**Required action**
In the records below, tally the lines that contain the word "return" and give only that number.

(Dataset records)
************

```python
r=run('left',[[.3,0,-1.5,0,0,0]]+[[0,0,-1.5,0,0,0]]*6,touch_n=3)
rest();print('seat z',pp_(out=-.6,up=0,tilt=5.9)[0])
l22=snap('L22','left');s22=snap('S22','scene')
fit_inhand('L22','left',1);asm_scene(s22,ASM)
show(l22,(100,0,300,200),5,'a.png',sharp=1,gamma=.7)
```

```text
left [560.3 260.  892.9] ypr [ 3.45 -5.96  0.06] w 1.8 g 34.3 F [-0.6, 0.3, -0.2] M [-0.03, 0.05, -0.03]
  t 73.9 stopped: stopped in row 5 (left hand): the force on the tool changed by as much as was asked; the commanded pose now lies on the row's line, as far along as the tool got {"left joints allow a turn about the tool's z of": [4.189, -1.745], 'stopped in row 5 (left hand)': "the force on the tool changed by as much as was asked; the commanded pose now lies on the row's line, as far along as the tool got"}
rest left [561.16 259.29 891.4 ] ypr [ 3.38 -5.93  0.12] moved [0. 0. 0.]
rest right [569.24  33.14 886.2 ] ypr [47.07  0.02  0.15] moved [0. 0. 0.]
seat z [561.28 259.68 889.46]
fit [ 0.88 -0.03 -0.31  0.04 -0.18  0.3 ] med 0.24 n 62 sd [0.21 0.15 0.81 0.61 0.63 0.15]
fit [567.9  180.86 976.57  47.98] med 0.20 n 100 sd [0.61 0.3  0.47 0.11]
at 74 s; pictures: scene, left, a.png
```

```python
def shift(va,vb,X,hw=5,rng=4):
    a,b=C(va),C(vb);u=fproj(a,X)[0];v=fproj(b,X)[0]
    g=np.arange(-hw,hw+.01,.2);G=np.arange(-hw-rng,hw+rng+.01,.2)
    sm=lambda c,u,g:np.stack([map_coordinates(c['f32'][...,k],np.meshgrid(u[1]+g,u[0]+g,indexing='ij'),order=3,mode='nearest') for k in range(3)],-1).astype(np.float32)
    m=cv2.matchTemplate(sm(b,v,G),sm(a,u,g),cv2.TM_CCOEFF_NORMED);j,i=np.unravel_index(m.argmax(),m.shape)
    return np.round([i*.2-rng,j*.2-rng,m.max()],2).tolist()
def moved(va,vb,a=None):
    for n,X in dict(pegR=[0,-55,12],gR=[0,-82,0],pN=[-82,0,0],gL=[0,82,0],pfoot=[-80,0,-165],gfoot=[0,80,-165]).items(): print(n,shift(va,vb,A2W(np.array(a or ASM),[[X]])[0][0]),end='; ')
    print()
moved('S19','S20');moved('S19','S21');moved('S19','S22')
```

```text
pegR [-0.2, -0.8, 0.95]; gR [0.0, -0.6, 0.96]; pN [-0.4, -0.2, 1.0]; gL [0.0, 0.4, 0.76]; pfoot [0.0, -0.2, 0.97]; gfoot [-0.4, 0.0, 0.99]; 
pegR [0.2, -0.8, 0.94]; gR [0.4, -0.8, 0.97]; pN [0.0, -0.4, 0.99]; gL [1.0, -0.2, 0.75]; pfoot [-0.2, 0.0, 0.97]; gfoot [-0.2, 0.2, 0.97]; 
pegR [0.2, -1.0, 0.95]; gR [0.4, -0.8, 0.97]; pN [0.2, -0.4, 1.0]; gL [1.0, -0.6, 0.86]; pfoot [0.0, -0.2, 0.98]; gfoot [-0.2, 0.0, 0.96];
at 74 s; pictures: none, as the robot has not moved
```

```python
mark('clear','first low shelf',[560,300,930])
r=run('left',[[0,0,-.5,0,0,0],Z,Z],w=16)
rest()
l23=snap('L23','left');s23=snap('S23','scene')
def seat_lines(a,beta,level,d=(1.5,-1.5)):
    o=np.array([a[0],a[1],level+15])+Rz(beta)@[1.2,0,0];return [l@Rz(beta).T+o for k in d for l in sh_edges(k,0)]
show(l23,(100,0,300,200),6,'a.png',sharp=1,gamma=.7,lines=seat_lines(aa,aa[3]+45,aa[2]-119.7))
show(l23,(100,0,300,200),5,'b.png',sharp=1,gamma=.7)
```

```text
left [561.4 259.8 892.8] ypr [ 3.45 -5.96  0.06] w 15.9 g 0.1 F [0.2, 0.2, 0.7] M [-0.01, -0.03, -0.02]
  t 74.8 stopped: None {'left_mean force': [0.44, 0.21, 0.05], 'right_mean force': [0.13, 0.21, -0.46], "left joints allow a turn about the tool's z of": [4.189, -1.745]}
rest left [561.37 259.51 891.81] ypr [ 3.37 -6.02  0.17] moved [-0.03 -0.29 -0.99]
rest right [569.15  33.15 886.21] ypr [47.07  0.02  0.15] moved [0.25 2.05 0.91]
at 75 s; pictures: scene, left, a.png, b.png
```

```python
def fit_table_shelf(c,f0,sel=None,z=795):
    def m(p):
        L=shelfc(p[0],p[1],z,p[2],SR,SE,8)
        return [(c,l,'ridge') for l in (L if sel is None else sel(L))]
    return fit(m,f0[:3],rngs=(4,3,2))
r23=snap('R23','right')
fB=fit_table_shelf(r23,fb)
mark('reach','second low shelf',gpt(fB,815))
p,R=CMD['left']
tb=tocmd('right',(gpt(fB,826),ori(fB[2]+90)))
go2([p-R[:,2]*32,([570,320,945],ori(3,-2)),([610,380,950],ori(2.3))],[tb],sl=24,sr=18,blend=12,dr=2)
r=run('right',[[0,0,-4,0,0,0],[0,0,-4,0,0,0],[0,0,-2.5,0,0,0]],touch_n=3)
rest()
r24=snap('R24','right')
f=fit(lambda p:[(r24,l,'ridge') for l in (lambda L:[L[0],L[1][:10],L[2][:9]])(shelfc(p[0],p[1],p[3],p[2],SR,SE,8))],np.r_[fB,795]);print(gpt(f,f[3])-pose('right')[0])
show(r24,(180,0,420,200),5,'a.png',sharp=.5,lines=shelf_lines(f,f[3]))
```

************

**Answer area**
4